Glide of edge dislocations in tungsten and molybdenum

The glide of a dislocation is the fundamental process of plastic deformation in crystalline solids. For body-centered-cubic (bcc) metals, the three-fold core dissociation of screw dislocations has attracted much attention and investigation. In this paper, we present a molecular dynamics study of glide of edge dislocations in bcc tungsten and molybdenum.
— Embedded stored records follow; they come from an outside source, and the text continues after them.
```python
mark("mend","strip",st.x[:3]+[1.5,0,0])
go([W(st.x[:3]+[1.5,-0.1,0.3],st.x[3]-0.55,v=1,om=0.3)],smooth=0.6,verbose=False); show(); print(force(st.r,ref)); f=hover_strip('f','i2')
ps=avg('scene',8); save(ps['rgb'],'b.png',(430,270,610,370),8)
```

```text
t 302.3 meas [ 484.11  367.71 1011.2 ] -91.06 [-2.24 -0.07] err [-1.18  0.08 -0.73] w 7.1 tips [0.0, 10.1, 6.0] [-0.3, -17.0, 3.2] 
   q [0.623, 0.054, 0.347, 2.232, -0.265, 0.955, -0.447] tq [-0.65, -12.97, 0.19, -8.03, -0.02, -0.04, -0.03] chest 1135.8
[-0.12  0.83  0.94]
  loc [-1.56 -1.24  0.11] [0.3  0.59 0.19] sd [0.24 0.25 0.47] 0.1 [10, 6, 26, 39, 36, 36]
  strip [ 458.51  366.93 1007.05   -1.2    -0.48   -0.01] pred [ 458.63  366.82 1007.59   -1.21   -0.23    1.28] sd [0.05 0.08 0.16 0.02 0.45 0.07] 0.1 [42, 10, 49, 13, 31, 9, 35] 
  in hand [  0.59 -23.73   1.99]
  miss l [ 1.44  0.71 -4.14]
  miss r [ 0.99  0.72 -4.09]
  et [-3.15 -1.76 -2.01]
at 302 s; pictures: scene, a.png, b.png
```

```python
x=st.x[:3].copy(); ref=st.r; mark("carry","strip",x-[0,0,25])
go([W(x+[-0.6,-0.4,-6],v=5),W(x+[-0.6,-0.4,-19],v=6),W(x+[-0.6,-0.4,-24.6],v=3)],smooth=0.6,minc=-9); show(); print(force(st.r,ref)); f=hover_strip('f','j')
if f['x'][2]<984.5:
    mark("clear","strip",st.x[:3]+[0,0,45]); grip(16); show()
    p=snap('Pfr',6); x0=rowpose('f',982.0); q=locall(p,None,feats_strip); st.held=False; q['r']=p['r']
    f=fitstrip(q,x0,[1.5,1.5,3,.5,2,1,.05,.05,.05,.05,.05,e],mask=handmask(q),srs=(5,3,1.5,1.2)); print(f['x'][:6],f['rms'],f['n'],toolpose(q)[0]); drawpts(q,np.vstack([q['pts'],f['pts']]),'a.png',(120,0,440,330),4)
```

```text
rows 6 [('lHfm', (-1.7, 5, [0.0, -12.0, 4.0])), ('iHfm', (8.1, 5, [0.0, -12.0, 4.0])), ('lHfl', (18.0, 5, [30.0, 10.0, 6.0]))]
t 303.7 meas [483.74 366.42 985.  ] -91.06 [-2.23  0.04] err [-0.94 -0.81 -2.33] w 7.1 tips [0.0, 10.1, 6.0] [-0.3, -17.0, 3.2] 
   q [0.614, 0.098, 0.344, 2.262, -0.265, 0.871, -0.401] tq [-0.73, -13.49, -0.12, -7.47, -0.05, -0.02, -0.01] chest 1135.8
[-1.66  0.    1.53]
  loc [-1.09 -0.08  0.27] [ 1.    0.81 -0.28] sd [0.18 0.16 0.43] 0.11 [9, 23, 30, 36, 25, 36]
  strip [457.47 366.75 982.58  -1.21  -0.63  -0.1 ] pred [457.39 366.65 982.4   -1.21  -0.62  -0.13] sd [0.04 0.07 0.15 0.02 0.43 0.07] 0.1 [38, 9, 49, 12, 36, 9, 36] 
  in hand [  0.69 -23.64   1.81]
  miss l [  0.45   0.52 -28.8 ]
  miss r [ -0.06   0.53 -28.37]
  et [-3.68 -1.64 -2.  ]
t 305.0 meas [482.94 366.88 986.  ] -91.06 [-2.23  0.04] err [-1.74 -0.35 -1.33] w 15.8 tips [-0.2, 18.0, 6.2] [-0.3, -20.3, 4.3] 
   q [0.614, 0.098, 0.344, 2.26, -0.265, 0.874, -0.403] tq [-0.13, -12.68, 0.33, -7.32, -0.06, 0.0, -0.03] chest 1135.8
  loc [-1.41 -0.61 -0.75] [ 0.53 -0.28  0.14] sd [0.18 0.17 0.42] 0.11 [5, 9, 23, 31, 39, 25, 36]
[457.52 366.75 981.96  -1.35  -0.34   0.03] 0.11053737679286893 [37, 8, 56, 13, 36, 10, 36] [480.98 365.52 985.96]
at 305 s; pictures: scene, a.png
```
On the {1 1 0} glide planes, the Peierls–Nabarro stress (PNS) of the edge dislocation is found to be (3.75–5.0)×10−4μ and (1.25–2.50)×10−4μ for tungsten and molybdenum, respectively, where μ is the shear modulus. On the glide planes {1 1 2}, these two numbers are (8.13–8.75)×10−4μ and (3.75–5.0)×10−4μ along one direction, and (1.13–1.38)×10−3μ and (6.25–8.75)×10−4μ along the opposite direction. The asymmetry of the PNS on the {1 1 2} planes is attributed to the asymmetrical dislocation core structure. During the glide process on {1 1 0} planes, the three constituent planes of an edge dislocation displace in sequence. The glide on {1 1 2} planes involve two such subsequent displacements, since the core consists of two non-equivalent planes.